Three cure signals I check before approving a Lows lot:
- Moisture. Bud should spring back under light pressure, not crumble and not squish. A squeeze-test is faster than a hygrometer.
- Nose. Real cure produces a mellow, grassy-to-piney aroma. Hay smell is a fail. Chemical or ammonia smell is an immediate reject.
- Jar stability. Put a sample in a sealed jar for 12 hours. Open the jar. If the aroma has gone off, the cure is not finished. A good cure holds its nose indefinitely.
We cure every Lows batch at Barewoods for a minimum of 3 weeks before it ships, because a pound that arrives in hay condition is a customer we lose.
How to Inspect Lows Before Buying
A 6-point field check I give every new buyer on their first Lows order:
- Trim. Machine trim is acceptable — over-trim (stripped trichomes, damaged bud) is not. Ask for raw photos of the sample jar, not marketing shots.
- Density. Outdoor bud is naturally looser than indoor. Extremely loose and fluffy bud is a cure problem.
- Color. Healthy greens and purples are fine. Brown, yellow, or grey is oxidation from age or poor cure.
- Trichomes. Lows will not be frosted like Exotic Indoors, but trichome coverage should still be visible under a jeweler's loupe.
- Seeds and stems. A few scattered seeds are acceptable in outdoor Lows. A seed-heavy batch is a reject.

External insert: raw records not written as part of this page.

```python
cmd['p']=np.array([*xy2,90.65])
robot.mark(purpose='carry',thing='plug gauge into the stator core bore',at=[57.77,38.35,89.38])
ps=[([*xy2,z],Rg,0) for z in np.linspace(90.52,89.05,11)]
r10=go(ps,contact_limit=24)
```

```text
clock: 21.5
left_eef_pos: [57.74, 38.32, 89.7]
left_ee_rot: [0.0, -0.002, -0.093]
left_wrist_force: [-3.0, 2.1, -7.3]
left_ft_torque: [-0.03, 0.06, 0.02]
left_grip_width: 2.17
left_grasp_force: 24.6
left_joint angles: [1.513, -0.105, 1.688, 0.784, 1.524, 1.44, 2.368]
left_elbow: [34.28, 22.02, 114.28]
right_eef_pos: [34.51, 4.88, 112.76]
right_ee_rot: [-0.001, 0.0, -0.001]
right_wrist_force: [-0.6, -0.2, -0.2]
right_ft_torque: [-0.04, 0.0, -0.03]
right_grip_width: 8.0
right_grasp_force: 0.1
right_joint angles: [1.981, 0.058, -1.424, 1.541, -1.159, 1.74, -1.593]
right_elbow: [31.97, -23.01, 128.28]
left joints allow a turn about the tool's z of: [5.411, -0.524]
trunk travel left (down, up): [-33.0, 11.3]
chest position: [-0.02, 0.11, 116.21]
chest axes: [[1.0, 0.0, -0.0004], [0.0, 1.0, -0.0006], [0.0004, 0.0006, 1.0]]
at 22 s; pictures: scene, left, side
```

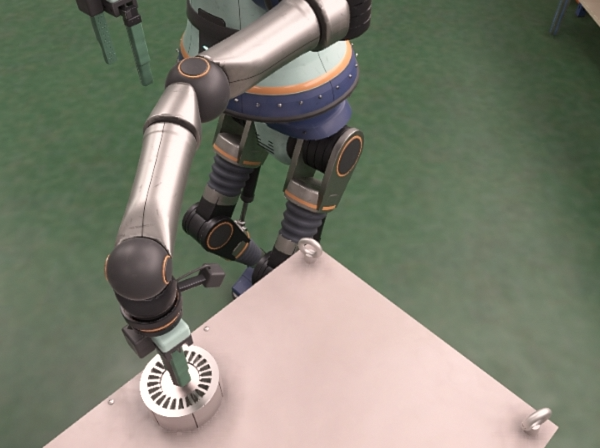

- Mold. Any sign of white powder on bud interior is a hard no. Return the sample, walk away, do not send payment.
If the sample fails any two of these six points, pass on the lot regardless of price.
Lows FAQ Summary
Lows cannabis is a legitimate wholesale category when you buy the right grade for the right use case — infusion, pre-roll, or budget retail. They are not a premium product and should never be sold as one. Stock them for margin and application, not for shelf appeal, and always inspect the cure before paying.

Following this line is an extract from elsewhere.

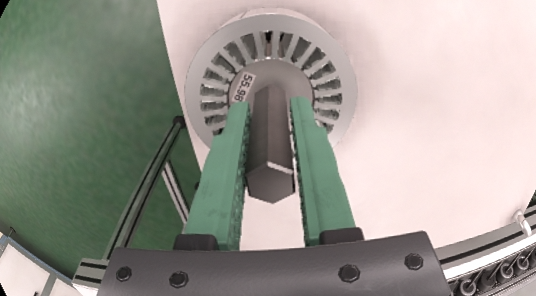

For current Lows pricing or sample requests, see our live wholesale price list or reach out directly on Telegram.
Frequently Asked Questions
What is the difference between Lows and Mids in cannabis?+
Lows are the lowest commercial grade — outdoor or light-dep grown, machine-trimmed, 12–18% THC, priced $500–$700 per pound wholesale in 2026. Mids (also called Zaa) are a step up: usually hand-trimmed light-dep or greenhouse flower, 18–22% THC, priced $700–$1,000 per pound. The main differences are trim quality, terpene profile, and bag appeal, with Mids offering more versatility for retail flower sales while Lows are typically reserved for infusion and pre-rolls.
What THC percentage do Lows have?+
Lows cannabis typically tests between 12% and 18% THC, with basic outdoor Lows at the low end (10–14%) and upper-tier light-dep Lows sometimes reaching 18–20%. This is lower than Indoors (20–26%) and significantly lower than Exotic Indoors (26–32%), which is why Lows are priced for commercial applications like infusion rather than flower-first retail.

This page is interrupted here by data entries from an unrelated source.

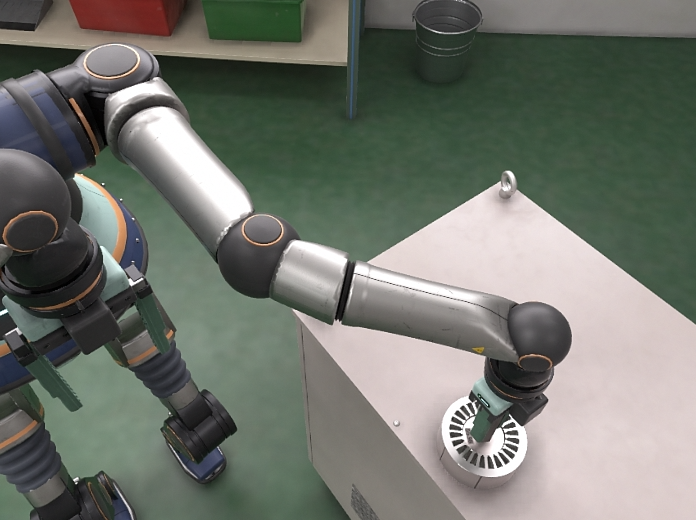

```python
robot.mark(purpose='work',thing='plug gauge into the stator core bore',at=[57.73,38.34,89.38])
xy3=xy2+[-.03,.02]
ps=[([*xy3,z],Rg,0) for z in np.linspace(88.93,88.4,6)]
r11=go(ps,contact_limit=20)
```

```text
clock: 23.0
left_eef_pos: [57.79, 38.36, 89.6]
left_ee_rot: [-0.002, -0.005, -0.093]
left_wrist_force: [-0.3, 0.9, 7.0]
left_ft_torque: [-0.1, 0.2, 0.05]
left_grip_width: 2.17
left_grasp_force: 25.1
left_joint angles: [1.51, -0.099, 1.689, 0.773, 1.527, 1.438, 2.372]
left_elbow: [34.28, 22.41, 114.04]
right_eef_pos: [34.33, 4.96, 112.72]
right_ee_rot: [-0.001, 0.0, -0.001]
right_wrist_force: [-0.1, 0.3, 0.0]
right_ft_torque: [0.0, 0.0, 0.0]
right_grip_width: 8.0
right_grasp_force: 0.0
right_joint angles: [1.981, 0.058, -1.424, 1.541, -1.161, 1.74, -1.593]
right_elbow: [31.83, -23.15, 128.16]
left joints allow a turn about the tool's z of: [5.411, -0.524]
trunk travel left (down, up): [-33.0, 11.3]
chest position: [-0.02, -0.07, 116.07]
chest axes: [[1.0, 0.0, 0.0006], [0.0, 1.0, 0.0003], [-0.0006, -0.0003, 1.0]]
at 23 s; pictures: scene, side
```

Can dispensaries sell Lows as flower?+
Yes, dispensaries can and do sell cleaned-up upper-tier Lows as flower — typically in their budget eighth tier at $15–$25 per eighth — but only if the cure is clean and the trim is presentable. Lows should never be stocked on premium or exotic dispensary shelves. In THC-obsessed markets with high minimum-potency consumer expectations, Lows may not move as flower at all and are better used as infusion or pre-roll input.
How much does a pound of Lows cost wholesale in 2026?+
In 2026, a pound of Lows cannabis wholesale costs $500–$700 on average across the US market, with basic outdoor Lows starting around $400 and upper-tier light-dep Lows reaching $800. West Coast pricing runs 10–15% lower than interior or East Coast markets due to proximity to California and Oregon sourcing. Always factor in cure quality and saleable yield rather than just per-pound price when calculating true cost.